Basic concepts in thermodynamics

Thermodynamics is a phenomenological theory that describes the properties of systems, and their relationships, when in equilibrium.

  • Properties:
    • state vs path
    • intensive vs extensive
  • Processes:
    • reversible vs irreversible
    • spontaneous vs non-spontaneous

First law of thermodynamics

First law of thermodynamics: Energy cannot be created or destroyed, but it can transform from one form to another.
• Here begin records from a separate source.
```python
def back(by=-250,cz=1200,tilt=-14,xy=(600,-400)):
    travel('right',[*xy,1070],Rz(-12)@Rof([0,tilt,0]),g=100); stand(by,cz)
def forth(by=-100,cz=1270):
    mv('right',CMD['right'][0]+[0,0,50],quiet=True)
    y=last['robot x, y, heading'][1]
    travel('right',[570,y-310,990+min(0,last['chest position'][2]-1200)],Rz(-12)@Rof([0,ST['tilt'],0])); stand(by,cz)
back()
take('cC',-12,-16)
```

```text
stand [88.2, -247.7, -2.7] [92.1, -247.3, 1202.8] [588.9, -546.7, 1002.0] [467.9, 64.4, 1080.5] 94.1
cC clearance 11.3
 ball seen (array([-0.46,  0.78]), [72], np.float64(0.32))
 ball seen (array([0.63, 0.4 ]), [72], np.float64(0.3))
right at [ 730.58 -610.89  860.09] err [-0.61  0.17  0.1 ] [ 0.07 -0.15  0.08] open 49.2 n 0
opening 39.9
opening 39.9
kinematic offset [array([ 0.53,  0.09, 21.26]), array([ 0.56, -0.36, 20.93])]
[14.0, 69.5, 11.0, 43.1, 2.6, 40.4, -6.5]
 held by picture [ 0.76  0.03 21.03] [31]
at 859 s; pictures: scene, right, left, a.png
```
\begin{align*} d(E + {\rm KE} + {\rm PE} + \cdots) &= \delta Q - \delta W \end{align*}
  • What do we mean by energy?
    • kinetic, internal, thermal, electromagnetic, gravitational, etc.
  • Heat
  • Work
    • pressure: \(-pdV\)
    • interfacial tension: \(-\sigma dA\)
    • chemical potential: \(\mu_\alpha dN_\alpha\)
    • \(\delta W'\): other
\begin{align*} d(E + {\rm KE} + {\rm PE} + \cdots) &= \delta Q - pdV + \mu dN - \delta W' \end{align*}

Second law of thermodynamics

Clausius statement: No process is possible whose sole result is the transfer of heat from a body of lower temperature to a body of higher temperature.
Kelvin-Planck statement: No process is possible in which the sole result is the absorption of heat from a reservoir and its complete conversion into work.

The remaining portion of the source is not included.